In between finishing my upcoming online art course, writing for a couple of magazines, and trips back and forth to church, I’ve managed to squeeze in daily walks in what we affectionately call “Mimi’s Meadow”. Only yesterday, being a Sunday and all, what has normally been a first thing in the morning thing, became a last thing before sunset thing.
And I couldn’t have been more pleased.
Middle Marriage, Moonlight, and Fireflies
Oh, it’s just a minute and forty-some-odd seconds of nothing, but it is less than two minutes of everything.
The sun rose early yesterday, with just a few clouds in sight. The Preacher donned his helmet, and fired up his pretend Vespa (a vintage Honda Elite), heading out to preach, with me following a half hour behind him in the huge white Ford truck. I couldn’t help but think, as I gripped the steering wheel, hugging my side of the narrow two lane highway to Harvest Church, about how that we are less than ten days away from summer, and our Appalachian Spring seems to have gone by in a blur of breezes, and rainy afternoons and bright moments. After two years of “Pandemic Pastoring”, we are looking ahead into the next season with sweet anticipation.
And we’ve grown ever more mindful of the fact of our embodied faith, together. This has been a long, breaking two years, for so many bodies. Some bodies still endure the effects of “long Covid”….some bodies are gone altogether, their spirits forever with the Lord.
As a result, things like the snaggle-toothed smiles of grandkids, the soft downy feathers of our daughter’s four urban culdesac baby ducks, and the smell of garlic from the gardens have become Remarkable Events.
No, but really. We remark upon them, we reflect upon them, we discuss them all, we openly and vulnerably savor the aching beauty of being alive by tasting each others’ words, as we walk and sweat and sweat and walk.
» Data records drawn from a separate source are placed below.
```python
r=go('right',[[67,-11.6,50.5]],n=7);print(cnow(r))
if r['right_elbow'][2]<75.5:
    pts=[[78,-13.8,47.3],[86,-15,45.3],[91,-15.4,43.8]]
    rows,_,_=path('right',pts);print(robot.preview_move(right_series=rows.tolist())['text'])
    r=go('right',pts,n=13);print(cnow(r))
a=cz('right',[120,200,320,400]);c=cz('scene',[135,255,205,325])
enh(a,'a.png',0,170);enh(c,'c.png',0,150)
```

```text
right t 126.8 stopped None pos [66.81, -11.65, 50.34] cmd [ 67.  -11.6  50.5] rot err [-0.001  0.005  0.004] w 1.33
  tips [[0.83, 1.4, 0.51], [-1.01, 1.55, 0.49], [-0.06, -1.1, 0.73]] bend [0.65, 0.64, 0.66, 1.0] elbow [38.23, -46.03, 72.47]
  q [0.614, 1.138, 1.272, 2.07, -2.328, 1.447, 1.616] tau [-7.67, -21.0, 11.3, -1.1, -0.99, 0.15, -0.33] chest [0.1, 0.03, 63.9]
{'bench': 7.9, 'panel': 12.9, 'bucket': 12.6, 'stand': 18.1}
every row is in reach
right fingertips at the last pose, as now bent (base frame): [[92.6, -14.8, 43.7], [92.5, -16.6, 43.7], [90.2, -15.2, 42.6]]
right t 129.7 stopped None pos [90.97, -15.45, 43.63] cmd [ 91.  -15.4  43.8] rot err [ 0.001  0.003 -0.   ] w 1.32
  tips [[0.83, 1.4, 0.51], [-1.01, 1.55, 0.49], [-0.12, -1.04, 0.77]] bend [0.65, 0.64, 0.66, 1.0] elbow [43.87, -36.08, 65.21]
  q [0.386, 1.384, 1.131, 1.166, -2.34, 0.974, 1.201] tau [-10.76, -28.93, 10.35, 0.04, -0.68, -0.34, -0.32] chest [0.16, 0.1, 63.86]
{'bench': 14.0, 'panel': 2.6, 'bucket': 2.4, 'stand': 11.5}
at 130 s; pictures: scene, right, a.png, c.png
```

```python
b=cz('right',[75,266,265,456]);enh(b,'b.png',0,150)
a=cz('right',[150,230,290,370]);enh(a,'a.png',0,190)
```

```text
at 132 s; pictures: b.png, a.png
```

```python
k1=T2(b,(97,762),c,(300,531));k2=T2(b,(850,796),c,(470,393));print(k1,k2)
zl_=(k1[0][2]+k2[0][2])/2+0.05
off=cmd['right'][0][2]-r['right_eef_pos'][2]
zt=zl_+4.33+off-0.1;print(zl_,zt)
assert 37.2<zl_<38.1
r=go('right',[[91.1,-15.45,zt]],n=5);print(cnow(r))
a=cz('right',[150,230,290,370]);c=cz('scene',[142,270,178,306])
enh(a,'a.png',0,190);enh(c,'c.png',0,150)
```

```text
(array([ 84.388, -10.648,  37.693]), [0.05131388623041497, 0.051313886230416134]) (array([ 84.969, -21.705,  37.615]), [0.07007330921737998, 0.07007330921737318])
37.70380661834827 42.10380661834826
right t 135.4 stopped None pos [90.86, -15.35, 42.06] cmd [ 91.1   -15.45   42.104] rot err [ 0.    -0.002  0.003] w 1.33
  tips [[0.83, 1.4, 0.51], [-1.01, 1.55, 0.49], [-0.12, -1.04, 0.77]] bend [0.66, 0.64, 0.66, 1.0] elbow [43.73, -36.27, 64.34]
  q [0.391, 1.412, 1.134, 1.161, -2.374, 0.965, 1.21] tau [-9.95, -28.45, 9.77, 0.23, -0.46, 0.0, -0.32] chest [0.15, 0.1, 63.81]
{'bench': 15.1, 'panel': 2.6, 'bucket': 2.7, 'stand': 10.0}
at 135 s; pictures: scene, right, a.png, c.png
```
Usually, these conversations are followed by a fast drive home, by cleaning our bodies up, and a full day.
But yesterday was a Sunday. Did I tell you that, already?
Since it was The Lord’s Day, we went at it with an instinctively gentler pace. The skies were twilight pastel, the trees in blue hour silhouette, and we inhaled the soft fragrance of nightfall in a meadow full of green grass and wildflowers. A few eager birds who were still awake sung to us with soothing tunes.
It’s all worth remembering. And so I write it down.
Beware {...A Bit of Oswald Chambers For Your Tuesday...}
Beware of isolation; beware of the idea that you have to develop a holy life alone. It is impossible to develop a holy life alone;
you will develop into an oddity and a peculiarism, into something utterly unlike what God wants you to be.
The only way to develop spiritually is to go into the society of God’s own children, and you will soon find how God alters your set.
God does not contradict our social instincts; He alters them.
My Utmost for His Highest - Oswald Chambers
Sunday, Sunday - I have so many reasons to love you. There are other days and other ways I can (and do) gather with the body of Christ, but thanks to Revelations 1:10, we know that Sunday has been special since the new covenant began.
“I was in the Spirit on The Lord’s Day…” ~the apostle John the Beloved
It isn’t “being religious” to gather on Sunday, any more than it would be being religious to buy my husband a gift on his birthday, or eat tacos on Tuesdays.
Nothing has blessed my life and fueled my creativity and challenged my selfish ways half as much as being an integral part of a local church.
Jesus = embodied God. The God who came to be face to face with. If Jesus could set aside heaven and come be with humans, I can set aside my petty offenses, my agendas, my busy-ness, and two hours on a Sunday. I’m not too mature for it.
And so, with all its supposed institutional imperfections (I see them, too) the whole point is to become an embodied expression of the Kingdom of God in the earth.
However imperfectly.
The very act of walking up the wide stairs of Harvest Church is a rebellion against plugged-in virtual culture. It removes me from false urgencies and puts the Beautiful Triune God front and center.
I get to live beyond timescale and to-dos and even my own efforts to remain relevant - to join a timeless culture of heaven, where all is NOW, and the lamb of God is worthy, and the bride of Jesus exists in reality, in a glory that shines like the stars.
Oh, for sure. When you take your imagination of faith to church with you, this is every bit what the embodied act of gathering and worship feels like…and in fact, is.
As an artist, I don’t see any other way to go to church, but with a faith imagination! I get to call things that be not as though they were, and for me it becomes so.
Things become for me, according to my faith.
I get to gather with a bunch of people who aren’t a bit like me, I get to do my worship - like the King is risen, dancing in my 55 year old body like I am “not drunk…as ye suppose”, praying for the saints of God like Jesus hears me.
I could wish no greater wealth for anyone.